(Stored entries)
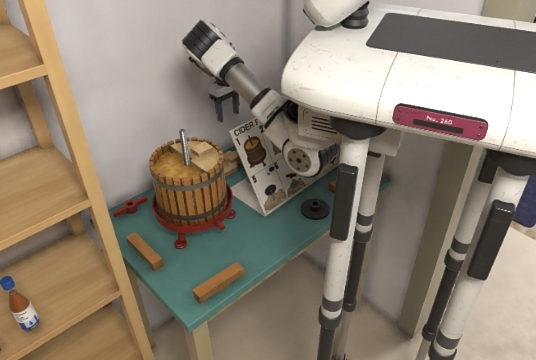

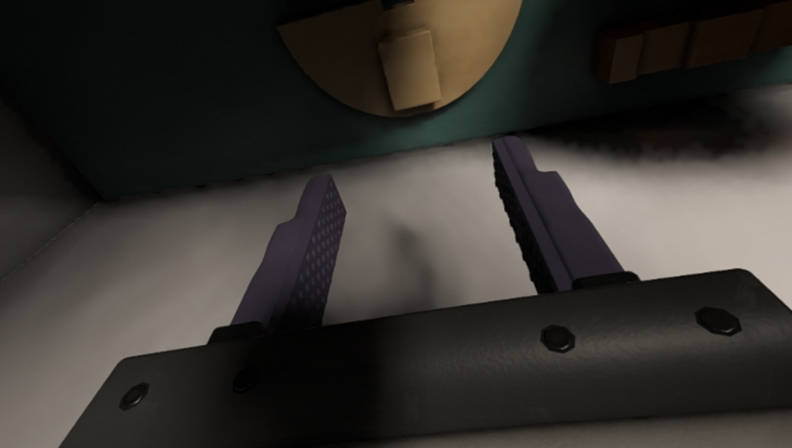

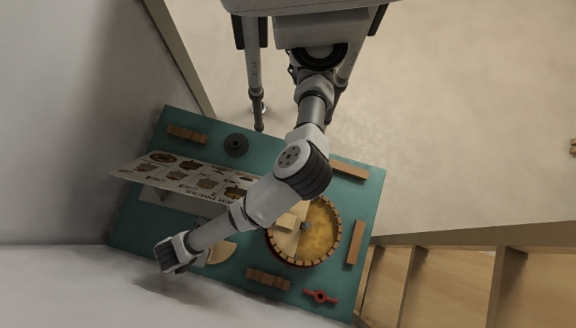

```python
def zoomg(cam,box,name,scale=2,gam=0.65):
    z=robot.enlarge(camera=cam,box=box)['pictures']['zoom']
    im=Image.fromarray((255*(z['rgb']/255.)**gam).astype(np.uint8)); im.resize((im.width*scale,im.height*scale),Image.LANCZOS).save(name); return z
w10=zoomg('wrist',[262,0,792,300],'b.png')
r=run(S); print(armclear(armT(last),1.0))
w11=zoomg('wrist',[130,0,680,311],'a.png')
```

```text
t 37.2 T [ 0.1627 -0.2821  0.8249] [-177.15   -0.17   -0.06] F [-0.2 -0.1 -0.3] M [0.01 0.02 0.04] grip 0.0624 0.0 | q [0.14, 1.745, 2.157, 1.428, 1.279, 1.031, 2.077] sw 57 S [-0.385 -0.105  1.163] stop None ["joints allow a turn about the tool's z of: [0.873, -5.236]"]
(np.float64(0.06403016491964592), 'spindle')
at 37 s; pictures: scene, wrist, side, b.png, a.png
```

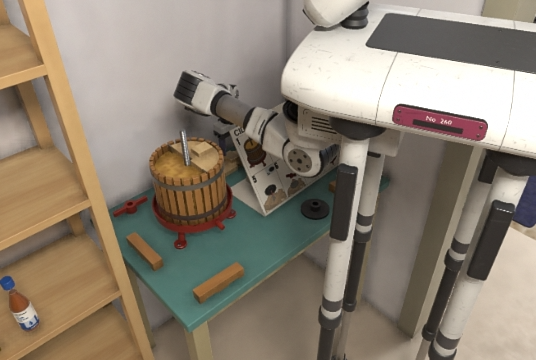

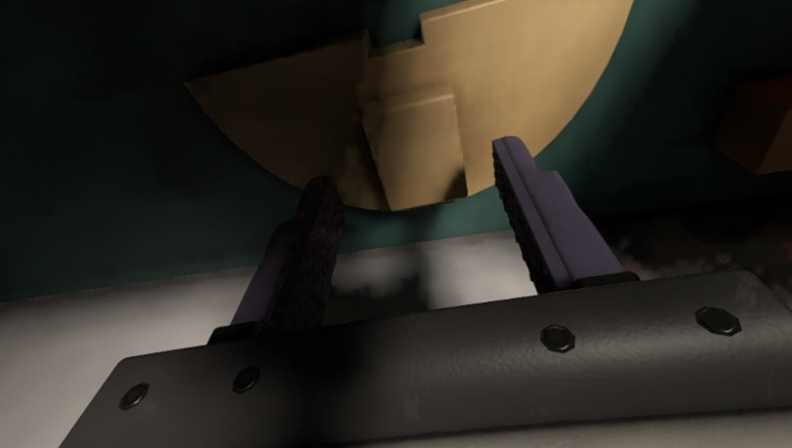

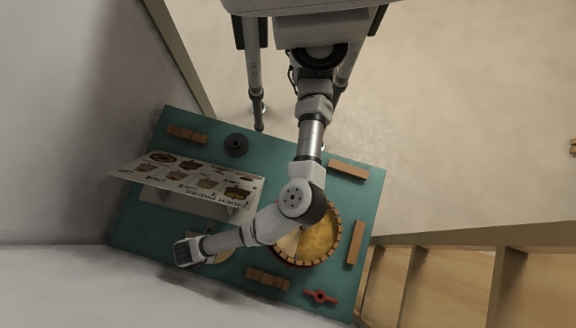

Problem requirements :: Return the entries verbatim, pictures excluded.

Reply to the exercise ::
```python
def zoomg(cam,box,name,scale=2,gam=0.65):
    z=robot.enlarge(camera=cam,box=box)['pictures']['zoom']
    im=Image.fromarray((255*(z['rgb']/255.)**gam).astype(np.uint8)); im.resize((im.width*scale,im.height*scale),Image.LANCZOS).save(name); return z
w10=zoomg('wrist',[262,0,792,300],'b.png')
r=run(S); print(armclear(armT(last),1.0))
w11=zoomg('wrist',[130,0,680,311],'a.png')
```

```text
t 37.2 T [ 0.1627 -0.2821  0.8249] [-177.15   -0.17   -0.06] F [-0.2 -0.1 -0.3] M [0.01 0.02 0.04] grip 0.0624 0.0 | q [0.14, 1.745, 2.157, 1.428, 1.279, 1.031, 2.077] sw 57 S [-0.385 -0.105  1.163] stop None ["joints allow a turn about the tool's z of: [0.873, -5.236]"]
(np.float64(0.06403016491964592), 'spindle')
at 37 s; pictures: scene, wrist, side, b.png, a.png
```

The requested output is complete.